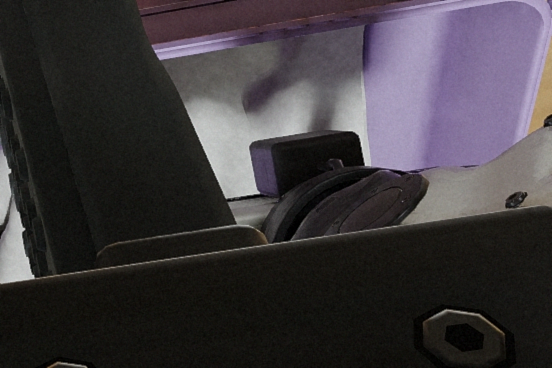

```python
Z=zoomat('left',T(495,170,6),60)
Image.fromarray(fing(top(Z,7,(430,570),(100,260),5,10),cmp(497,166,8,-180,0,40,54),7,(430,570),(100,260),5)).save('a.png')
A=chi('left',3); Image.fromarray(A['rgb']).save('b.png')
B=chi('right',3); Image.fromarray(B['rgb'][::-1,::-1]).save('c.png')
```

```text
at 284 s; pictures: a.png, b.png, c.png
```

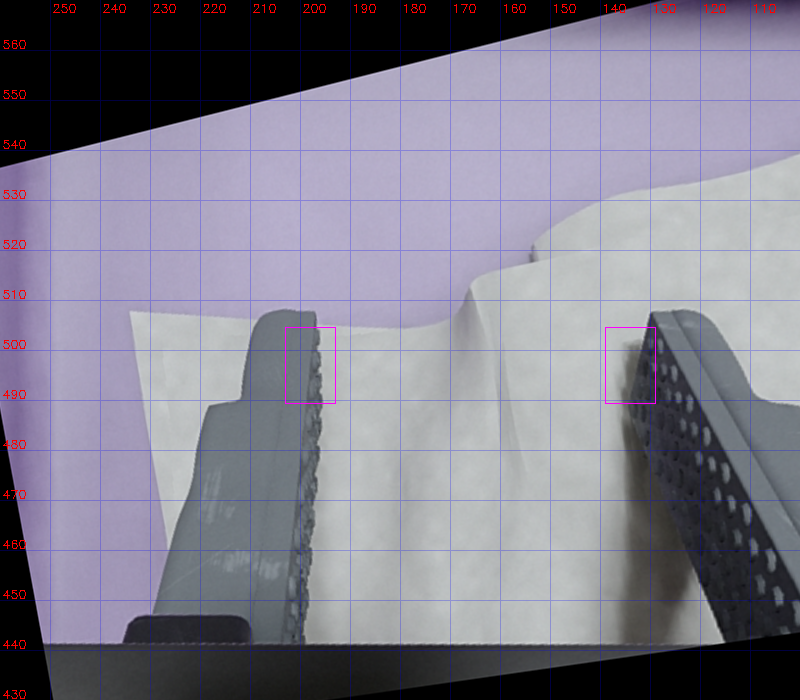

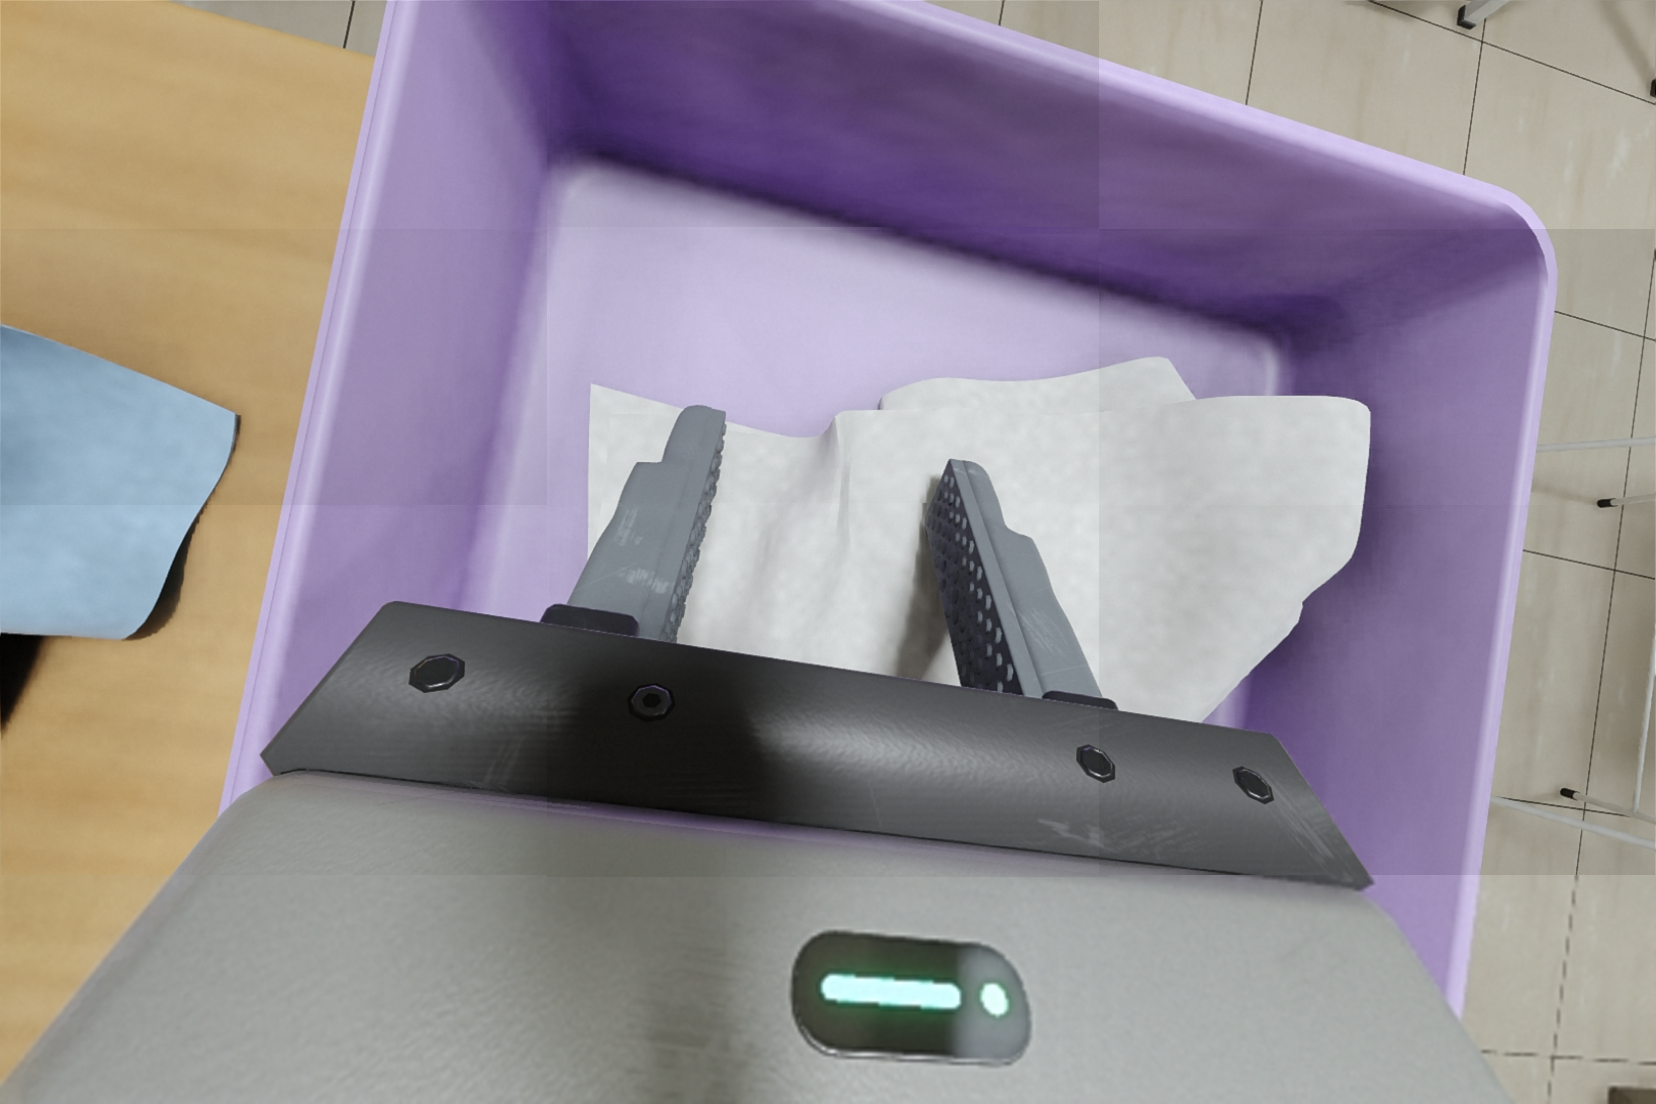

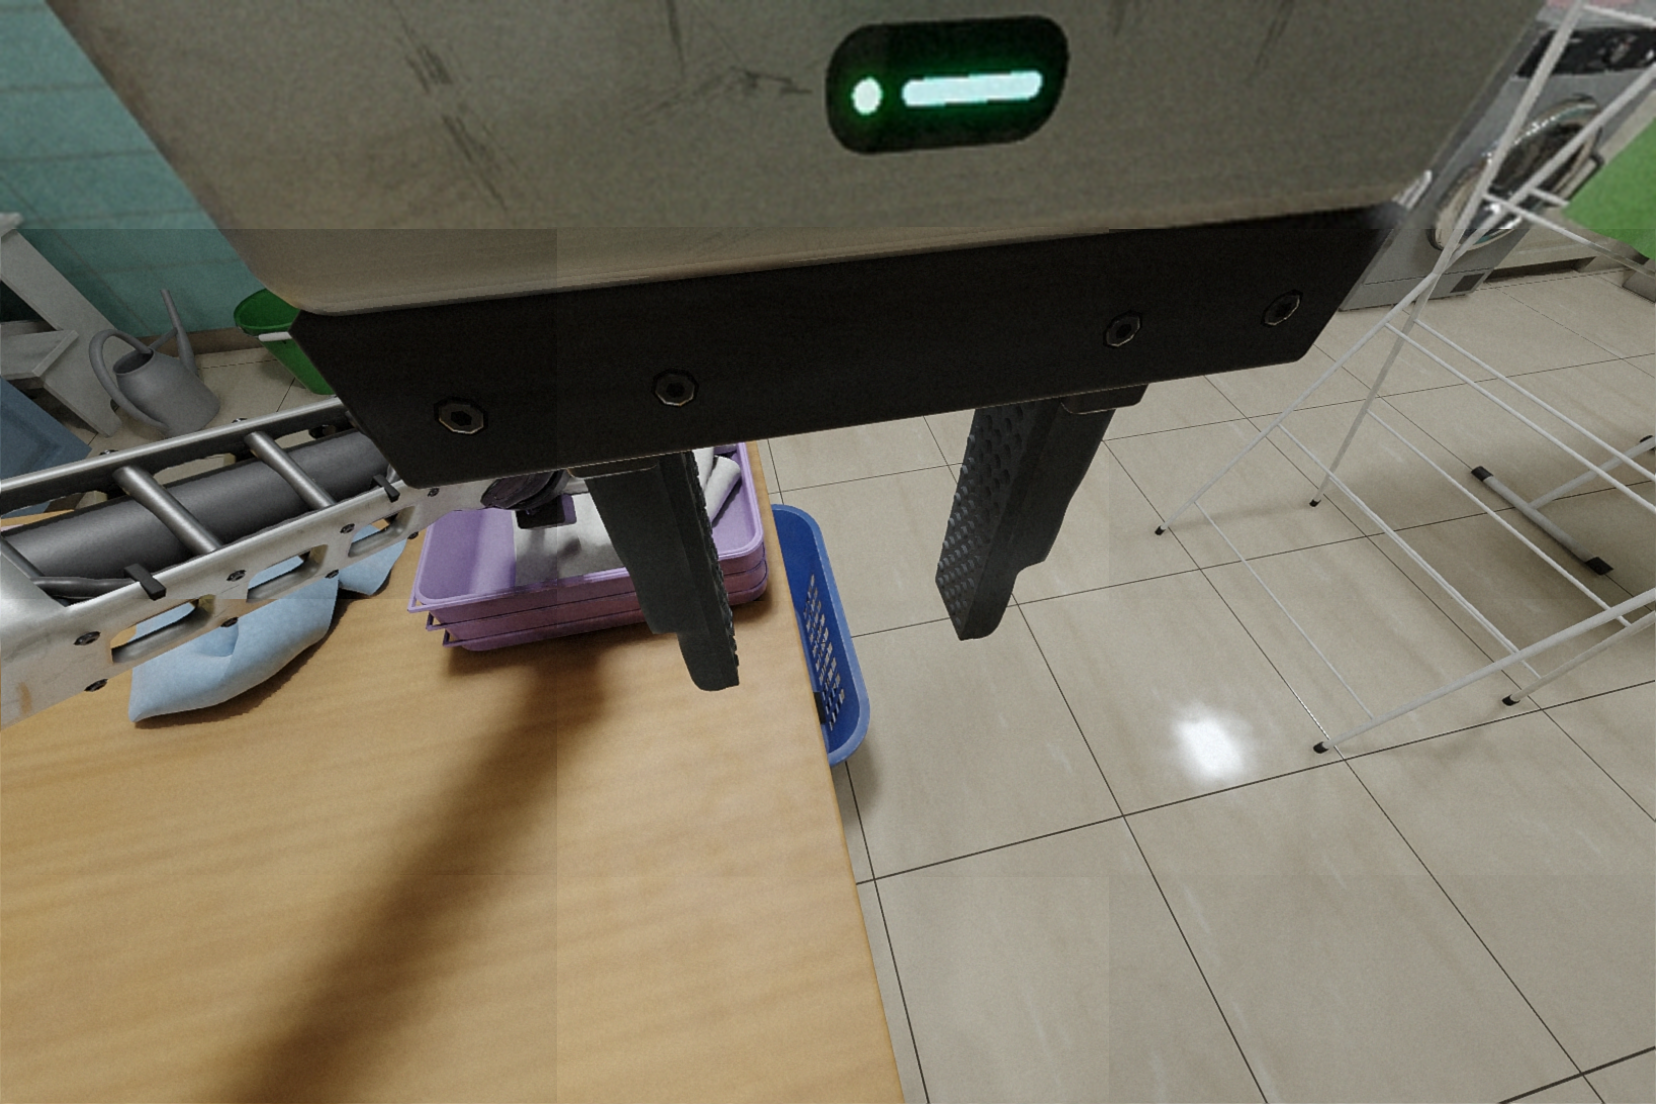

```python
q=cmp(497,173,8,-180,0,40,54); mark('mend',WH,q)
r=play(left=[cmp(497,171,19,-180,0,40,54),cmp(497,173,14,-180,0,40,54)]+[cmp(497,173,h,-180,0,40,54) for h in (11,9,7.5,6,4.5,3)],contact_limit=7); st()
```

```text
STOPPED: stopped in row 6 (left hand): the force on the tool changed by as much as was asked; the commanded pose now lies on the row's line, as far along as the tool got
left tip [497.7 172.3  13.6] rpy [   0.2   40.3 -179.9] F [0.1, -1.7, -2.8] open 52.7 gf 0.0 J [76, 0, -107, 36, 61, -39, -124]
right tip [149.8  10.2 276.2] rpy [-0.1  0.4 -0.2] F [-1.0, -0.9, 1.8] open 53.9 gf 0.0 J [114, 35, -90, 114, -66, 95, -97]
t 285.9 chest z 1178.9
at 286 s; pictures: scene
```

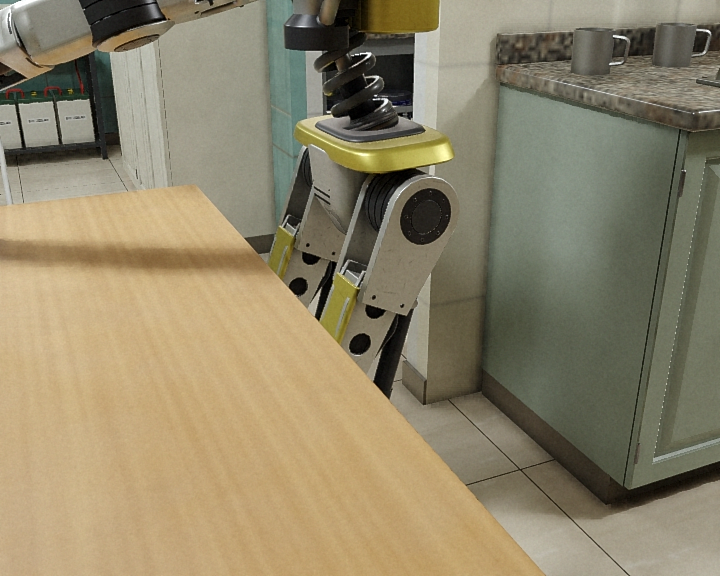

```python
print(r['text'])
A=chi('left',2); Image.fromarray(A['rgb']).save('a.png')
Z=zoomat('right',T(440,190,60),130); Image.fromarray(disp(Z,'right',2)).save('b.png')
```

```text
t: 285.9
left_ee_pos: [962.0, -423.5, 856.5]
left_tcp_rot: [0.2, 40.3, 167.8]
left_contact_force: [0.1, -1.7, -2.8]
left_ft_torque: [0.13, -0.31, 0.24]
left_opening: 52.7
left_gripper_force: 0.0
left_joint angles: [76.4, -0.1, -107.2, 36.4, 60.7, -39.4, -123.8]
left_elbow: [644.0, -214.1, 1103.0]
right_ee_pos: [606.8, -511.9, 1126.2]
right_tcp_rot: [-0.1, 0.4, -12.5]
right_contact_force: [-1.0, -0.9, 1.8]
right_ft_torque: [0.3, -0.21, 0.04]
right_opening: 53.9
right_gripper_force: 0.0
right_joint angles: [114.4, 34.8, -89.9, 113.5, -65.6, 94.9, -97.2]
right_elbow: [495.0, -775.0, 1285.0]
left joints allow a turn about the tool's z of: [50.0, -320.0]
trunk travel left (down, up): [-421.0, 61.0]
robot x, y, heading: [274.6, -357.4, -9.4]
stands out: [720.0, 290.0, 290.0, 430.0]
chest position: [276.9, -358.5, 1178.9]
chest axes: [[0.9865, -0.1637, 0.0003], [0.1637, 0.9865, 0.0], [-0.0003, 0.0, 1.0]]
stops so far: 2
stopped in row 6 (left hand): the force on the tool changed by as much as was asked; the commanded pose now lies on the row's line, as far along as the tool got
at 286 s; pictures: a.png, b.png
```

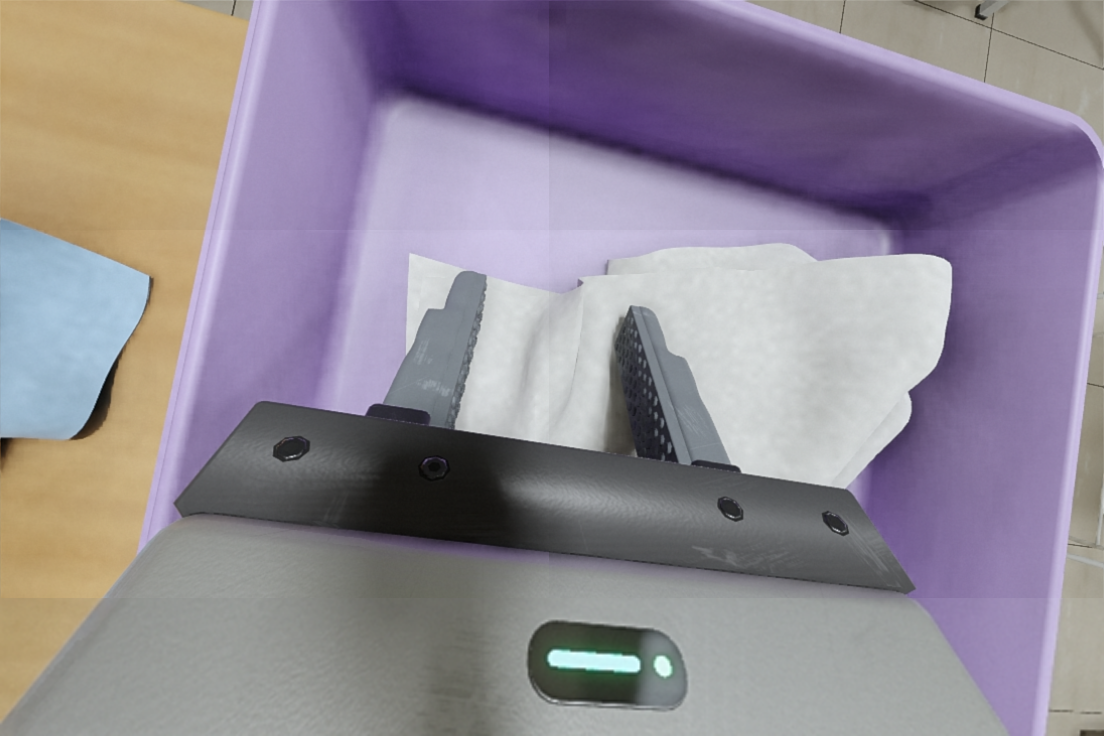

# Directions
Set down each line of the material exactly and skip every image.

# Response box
```python
Z=zoomat('left',T(495,170,6),60)
Image.fromarray(fing(top(Z,7,(430,570),(100,260),5,10),cmp(497,166,8,-180,0,40,54),7,(430,570),(100,260),5)).save('a.png')
A=chi('left',3); Image.fromarray(A['rgb']).save('b.png')
B=chi('right',3); Image.fromarray(B['rgb'][::-1,::-1]).save('c.png')
```

```text
at 284 s; pictures: a.png, b.png, c.png
```




```python
q=cmp(497,173,8,-180,0,40,54); mark('mend',WH,q)
r=play(left=[cmp(497,171,19,-180,0,40,54),cmp(497,173,14,-180,0,40,54)]+[cmp(497,173,h,-180,0,40,54) for h in (11,9,7.5,6,4.5,3)],contact_limit=7); st()
```

```text
STOPPED: stopped in row 6 (left hand): the force on the tool changed by as much as was asked; the commanded pose now lies on the row's line, as far along as the tool got
left tip [497.7 172.3  13.6] rpy [   0.2   40.3 -179.9] F [0.1, -1.7, -2.8] open 52.7 gf 0.0 J [76, 0, -107, 36, 61, -39, -124]
right tip [149.8  10.2 276.2] rpy [-0.1  0.4 -0.2] F [-1.0, -0.9, 1.8] open 53.9 gf 0.0 J [114, 35, -90, 114, -66, 95, -97]
t 285.9 chest z 1178.9
at 286 s; pictures: scene
```


```python
print(r['text'])
A=chi('left',2); Image.fromarray(A['rgb']).save('a.png')
Z=zoomat('right',T(440,190,60),130); Image.fromarray(disp(Z,'right',2)).save('b.png')
```

```text
t: 285.9
left_ee_pos: [962.0, -423.5, 856.5]
left_tcp_rot: [0.2, 40.3, 167.8]
left_contact_force: [0.1, -1.7, -2.8]
left_ft_torque: [0.13, -0.31, 0.24]
left_opening: 52.7
left_gripper_force: 0.0
left_joint angles: [76.4, -0.1, -107.2, 36.4, 60.7, -39.4, -123.8]
left_elbow: [644.0, -214.1, 1103.0]
right_ee_pos: [606.8, -511.9, 1126.2]
right_tcp_rot: [-0.1, 0.4, -12.5]
right_contact_force: [-1.0, -0.9, 1.8]
right_ft_torque: [0.3, -0.21, 0.04]
right_opening: 53.9
right_gripper_force: 0.0
right_joint angles: [114.4, 34.8, -89.9, 113.5, -65.6, 94.9, -97.2]
right_elbow: [495.0, -775.0, 1285.0]
left joints allow a turn about the tool's z of: [50.0, -320.0]
trunk travel left (down, up): [-421.0, 61.0]
robot x, y, heading: [274.6, -357.4, -9.4]
stands out: [720.0, 290.0, 290.0, 430.0]
chest position: [276.9, -358.5, 1178.9]
chest axes: [[0.9865, -0.1637, 0.0003], [0.1637, 0.9865, 0.0], [-0.0003, 0.0, 1.0]]
stops so far: 2
stopped in row 6 (left hand): the force on the tool changed by as much as was asked; the commanded pose now lies on the row's line, as far along as the tool got
at 286 s; pictures: a.png, b.png
```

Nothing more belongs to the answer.